The Court also denied a number of motions filed by Mr. Marshall
on grounds that they improperly sought to amend the second
supplemental complaint.
Finally, the Court granted Mr. Marshall
thirty days to submit a proper motion for leave to file an
amended complaint under Fed.R.Civ.P. 15(a).
The Court advised
Mr. Marshall that any proposed amended complaint must comply with
the minimal pleading standards in Fed.R.Civ.P. 8 or would be
subject to dismissal.
Since the Court’s order, Mr.
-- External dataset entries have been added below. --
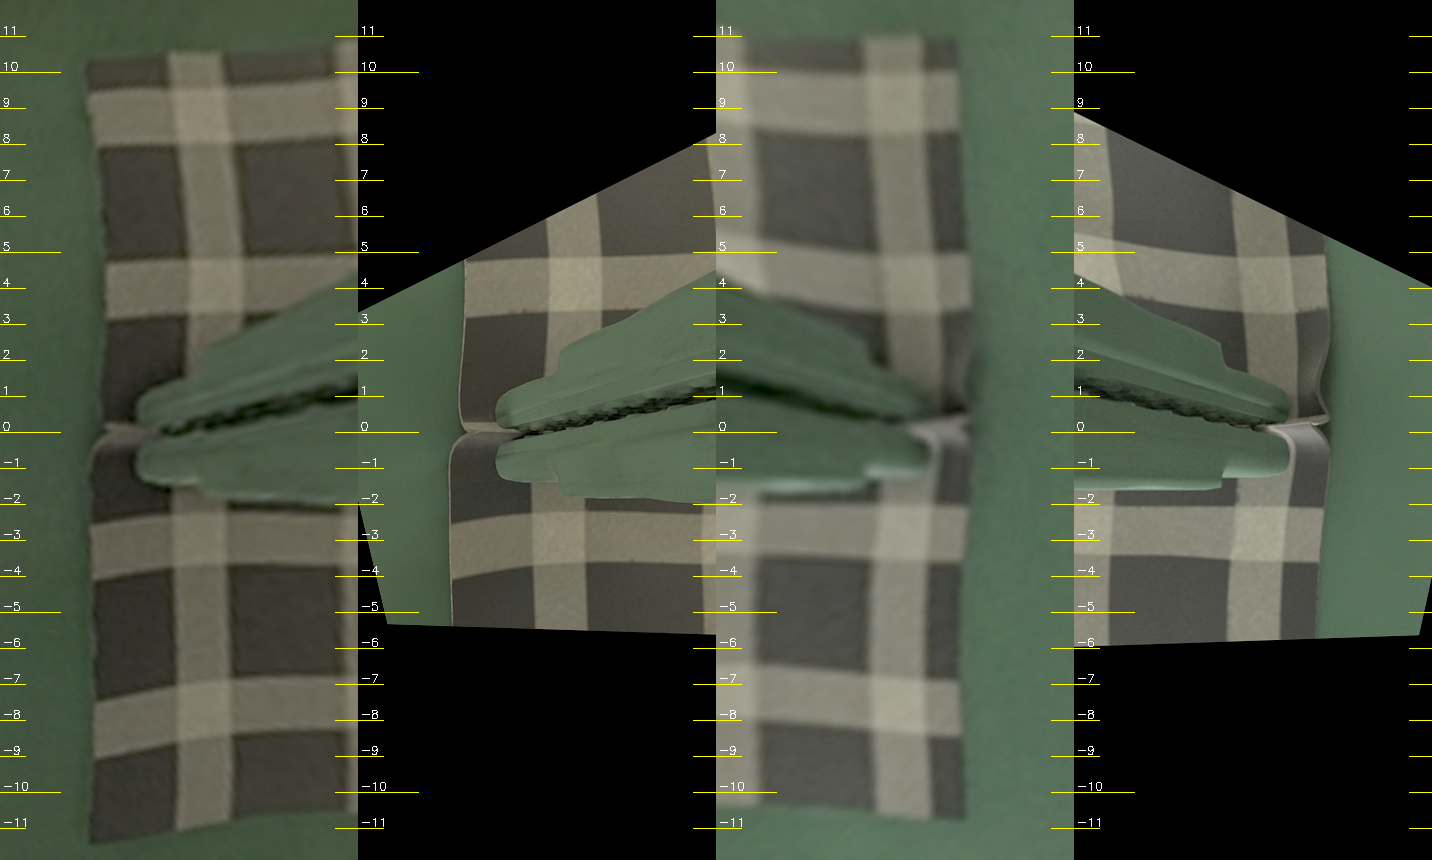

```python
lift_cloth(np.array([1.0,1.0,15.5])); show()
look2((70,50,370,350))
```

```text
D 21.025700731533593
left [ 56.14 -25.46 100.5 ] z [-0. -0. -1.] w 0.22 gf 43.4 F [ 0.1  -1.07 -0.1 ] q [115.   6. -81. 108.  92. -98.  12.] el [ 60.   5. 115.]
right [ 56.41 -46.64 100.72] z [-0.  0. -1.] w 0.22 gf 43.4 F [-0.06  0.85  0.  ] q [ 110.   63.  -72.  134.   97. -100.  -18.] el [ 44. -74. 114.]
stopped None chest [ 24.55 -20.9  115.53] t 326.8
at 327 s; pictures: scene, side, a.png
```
Marshall has filed many
additional documents for this Court’s consideration.
For
purposes of this order, these documents include:
•
a motion for a preliminary injunction and temporary
restraining order (Doc. 74);
•
a motion for extension of time (Doc. 76);
•
duplicate copies of an amendment
(Docs. 77 and 78);
•
a motion for discovery or court order (Doc. 79);
•
duplicate copies of a motion/petition for a court order
(Docs. 81 and 87);
•
a motion to supplement (Doc. 83);
•
a motion/petition to amend as directed (Doc. 85); and
•
a motion/petition (Doc. 86).
Defendants have not responded to any of these motions and
the time for doing so has passed.
Their motions to dismiss
(Docs. 36 and 45) are pending, subject to consideration only in
the event Mr. Marshall’s current motion for leave to amend is
denied.
Documents 77, 78, and 85, taken together, appear to be Mr.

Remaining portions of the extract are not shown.